“Knowledge of yourself will preserve you from vanity."– Miguel de Cervantes
Here’s a case study illustrating why, despite having reasons to be confident in our intuition about how customers view the world, relying on that intuition can lead us astray. (Names have been changed.)
Steve had a problem. The emergency department of the Community Hospital was empty.
Well, not empty, but it was not nearly as full as it should have been.
Emergency departments are the “front door" to hospitals, accounting for roughly half of the inpatient admissions, and drive a large share of the revenue for the hospital. A slow emergency room is more than a medical puzzle (it’s not as if patients were simply not having emergencies). It’s a dire business problem.
Steve had a hunch about what was going on. Deep down, he knew he’d find his missing patients at another local hospital, let’s call them Memorial Medical Center, a competitor that had recently renovated its emergency department.
But this didn’t make sense to Steve. Both Community Hospital and Memorial Medical Center served a neighboring town, but Community Hospital was just a five-minute drive while the competitor was over a half hour away. In addition to being closer, Steve’s perception was that his emergency room had lower prices and shorter wait times.
In emergencies, Steve intuitively felt that surely these three advantages were more of a priority than renovated private rooms, right? So why were patients flocking to Memorial Medical Center’s ED? It didn’t make sense.
Why is intuition about customers often wrong?
Steve isn’t alone. The sheer number of decisions that managers must quickly make doesn’t allow for the luxury of finding all the data they need. By necessity, thoroughly vetted solutions often give way to time constraints and the temptation to at least partially rely on one’s “gut."

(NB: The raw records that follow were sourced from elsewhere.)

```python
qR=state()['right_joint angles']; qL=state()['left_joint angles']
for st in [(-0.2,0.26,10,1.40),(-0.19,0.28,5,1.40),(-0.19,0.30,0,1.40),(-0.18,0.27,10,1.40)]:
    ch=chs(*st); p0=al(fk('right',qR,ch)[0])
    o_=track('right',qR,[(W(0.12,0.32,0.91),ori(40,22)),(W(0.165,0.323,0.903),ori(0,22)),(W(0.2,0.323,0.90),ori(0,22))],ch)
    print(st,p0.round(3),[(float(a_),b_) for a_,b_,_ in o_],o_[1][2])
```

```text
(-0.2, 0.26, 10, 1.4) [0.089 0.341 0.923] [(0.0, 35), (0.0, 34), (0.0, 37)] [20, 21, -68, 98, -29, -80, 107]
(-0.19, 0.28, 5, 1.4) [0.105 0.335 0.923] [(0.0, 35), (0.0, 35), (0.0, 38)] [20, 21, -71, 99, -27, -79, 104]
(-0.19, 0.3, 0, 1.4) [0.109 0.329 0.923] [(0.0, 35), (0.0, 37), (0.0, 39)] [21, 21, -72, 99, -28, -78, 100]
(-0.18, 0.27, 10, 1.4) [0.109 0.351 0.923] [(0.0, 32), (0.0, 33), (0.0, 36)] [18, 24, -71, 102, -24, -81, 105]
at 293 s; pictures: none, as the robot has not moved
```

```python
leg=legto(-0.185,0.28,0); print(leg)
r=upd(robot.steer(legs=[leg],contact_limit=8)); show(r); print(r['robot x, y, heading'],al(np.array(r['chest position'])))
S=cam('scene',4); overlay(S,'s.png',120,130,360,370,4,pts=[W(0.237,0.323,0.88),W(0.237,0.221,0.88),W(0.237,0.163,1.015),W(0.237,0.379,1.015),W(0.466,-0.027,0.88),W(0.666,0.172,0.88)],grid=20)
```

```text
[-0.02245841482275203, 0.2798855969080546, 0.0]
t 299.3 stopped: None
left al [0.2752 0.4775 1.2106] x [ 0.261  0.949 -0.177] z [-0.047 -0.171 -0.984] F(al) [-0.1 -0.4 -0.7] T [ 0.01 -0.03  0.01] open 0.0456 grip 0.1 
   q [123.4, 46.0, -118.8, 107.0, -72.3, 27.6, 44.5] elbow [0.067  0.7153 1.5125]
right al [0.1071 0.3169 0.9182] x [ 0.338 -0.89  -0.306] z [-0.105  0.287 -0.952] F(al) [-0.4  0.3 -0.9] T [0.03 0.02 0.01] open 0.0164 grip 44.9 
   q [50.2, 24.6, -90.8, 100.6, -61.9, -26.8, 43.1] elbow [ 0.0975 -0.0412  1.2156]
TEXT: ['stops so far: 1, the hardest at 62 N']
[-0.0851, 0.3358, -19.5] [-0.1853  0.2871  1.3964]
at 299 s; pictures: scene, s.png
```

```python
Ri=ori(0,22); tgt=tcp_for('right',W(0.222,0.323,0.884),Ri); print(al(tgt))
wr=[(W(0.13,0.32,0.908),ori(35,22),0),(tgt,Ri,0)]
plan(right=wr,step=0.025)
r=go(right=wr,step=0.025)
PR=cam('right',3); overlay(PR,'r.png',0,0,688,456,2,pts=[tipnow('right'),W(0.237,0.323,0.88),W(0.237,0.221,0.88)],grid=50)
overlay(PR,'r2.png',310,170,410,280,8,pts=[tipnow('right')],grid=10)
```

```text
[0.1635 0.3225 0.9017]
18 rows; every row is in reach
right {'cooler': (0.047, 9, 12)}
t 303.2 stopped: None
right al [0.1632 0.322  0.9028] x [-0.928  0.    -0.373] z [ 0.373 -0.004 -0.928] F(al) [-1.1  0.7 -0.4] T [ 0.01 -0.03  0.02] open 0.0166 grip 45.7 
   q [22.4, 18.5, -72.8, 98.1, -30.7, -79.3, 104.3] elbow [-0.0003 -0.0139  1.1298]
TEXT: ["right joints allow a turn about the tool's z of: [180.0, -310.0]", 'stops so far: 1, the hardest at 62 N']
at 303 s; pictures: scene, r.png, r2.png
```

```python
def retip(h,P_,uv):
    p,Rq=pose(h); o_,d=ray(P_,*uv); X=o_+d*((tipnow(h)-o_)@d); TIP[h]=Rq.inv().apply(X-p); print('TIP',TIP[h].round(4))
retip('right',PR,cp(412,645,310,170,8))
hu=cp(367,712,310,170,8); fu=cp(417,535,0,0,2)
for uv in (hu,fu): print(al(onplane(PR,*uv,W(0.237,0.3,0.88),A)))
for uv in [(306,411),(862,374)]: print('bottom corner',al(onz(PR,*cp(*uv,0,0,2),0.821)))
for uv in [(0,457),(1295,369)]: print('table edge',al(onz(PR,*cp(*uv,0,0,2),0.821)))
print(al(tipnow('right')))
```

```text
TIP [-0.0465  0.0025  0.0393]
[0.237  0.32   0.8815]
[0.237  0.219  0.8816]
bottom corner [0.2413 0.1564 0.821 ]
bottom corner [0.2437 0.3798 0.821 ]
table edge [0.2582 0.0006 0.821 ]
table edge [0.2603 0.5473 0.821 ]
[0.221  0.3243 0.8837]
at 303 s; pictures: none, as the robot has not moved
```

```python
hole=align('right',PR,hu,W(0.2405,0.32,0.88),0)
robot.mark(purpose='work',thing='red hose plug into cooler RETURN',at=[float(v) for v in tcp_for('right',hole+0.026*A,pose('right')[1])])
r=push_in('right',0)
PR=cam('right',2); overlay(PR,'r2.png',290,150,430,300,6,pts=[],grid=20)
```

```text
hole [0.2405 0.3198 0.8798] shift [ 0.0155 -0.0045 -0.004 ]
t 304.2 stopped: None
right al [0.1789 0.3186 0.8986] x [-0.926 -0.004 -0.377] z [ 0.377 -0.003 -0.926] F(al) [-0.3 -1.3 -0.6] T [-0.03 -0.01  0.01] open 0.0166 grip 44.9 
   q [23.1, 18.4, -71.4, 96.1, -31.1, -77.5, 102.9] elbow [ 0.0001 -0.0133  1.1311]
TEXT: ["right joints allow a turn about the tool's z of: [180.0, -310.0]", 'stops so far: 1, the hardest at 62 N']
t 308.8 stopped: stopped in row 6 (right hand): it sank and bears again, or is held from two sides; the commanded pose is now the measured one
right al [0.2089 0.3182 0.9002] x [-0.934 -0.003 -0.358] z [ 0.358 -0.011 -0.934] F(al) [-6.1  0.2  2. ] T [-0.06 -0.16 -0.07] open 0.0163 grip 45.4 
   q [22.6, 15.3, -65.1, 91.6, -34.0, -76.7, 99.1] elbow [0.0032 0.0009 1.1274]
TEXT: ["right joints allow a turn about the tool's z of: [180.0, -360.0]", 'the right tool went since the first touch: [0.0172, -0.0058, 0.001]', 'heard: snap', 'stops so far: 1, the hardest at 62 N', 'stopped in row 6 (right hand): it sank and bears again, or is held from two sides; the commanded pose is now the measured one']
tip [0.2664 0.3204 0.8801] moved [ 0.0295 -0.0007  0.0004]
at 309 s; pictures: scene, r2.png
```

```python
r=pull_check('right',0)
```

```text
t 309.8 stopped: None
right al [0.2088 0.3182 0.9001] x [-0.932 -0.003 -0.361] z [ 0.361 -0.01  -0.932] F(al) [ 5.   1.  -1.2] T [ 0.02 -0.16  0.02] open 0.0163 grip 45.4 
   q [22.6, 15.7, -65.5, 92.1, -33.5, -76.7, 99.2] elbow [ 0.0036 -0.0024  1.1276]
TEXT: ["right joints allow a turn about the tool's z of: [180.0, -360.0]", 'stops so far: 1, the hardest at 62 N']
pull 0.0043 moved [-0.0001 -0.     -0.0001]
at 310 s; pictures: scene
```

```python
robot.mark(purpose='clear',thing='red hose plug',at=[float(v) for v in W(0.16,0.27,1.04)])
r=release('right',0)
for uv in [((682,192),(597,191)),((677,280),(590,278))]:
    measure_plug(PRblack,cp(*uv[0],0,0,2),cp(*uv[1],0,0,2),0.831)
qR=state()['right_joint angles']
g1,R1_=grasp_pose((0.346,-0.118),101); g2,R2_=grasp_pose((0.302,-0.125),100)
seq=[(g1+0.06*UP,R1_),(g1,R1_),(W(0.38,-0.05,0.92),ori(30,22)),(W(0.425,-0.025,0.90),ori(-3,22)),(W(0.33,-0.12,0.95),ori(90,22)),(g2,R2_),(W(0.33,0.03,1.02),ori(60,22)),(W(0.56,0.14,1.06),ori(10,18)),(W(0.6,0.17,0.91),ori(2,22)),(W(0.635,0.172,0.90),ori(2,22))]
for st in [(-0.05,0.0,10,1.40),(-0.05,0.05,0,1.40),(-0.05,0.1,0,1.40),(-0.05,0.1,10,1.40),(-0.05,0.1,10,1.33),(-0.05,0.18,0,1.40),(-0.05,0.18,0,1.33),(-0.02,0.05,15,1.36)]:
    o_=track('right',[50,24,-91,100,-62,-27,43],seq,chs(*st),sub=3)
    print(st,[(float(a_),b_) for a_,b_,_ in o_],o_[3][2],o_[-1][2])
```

There are a lot of terms for this sort of decision-making: “Intuition", “a feeling in your bones", and “instinct". There is a strong appeal in applying your spidey sense – it feels natural and it is efficient. But there are also very real dangers in relying solely on one’s own intuition for business decision-making.
While most marketers today agree that the customer’s perspective should be at the center of the business operation, our intuition about customers’ needs and perceptions is often wrong. The problem is that humans are just not very effective at understanding and predicting others’ perspectives and preferences. Research in a wide variety of contexts has consistently demonstrated that “people often build on their own preferences in predicting those of others."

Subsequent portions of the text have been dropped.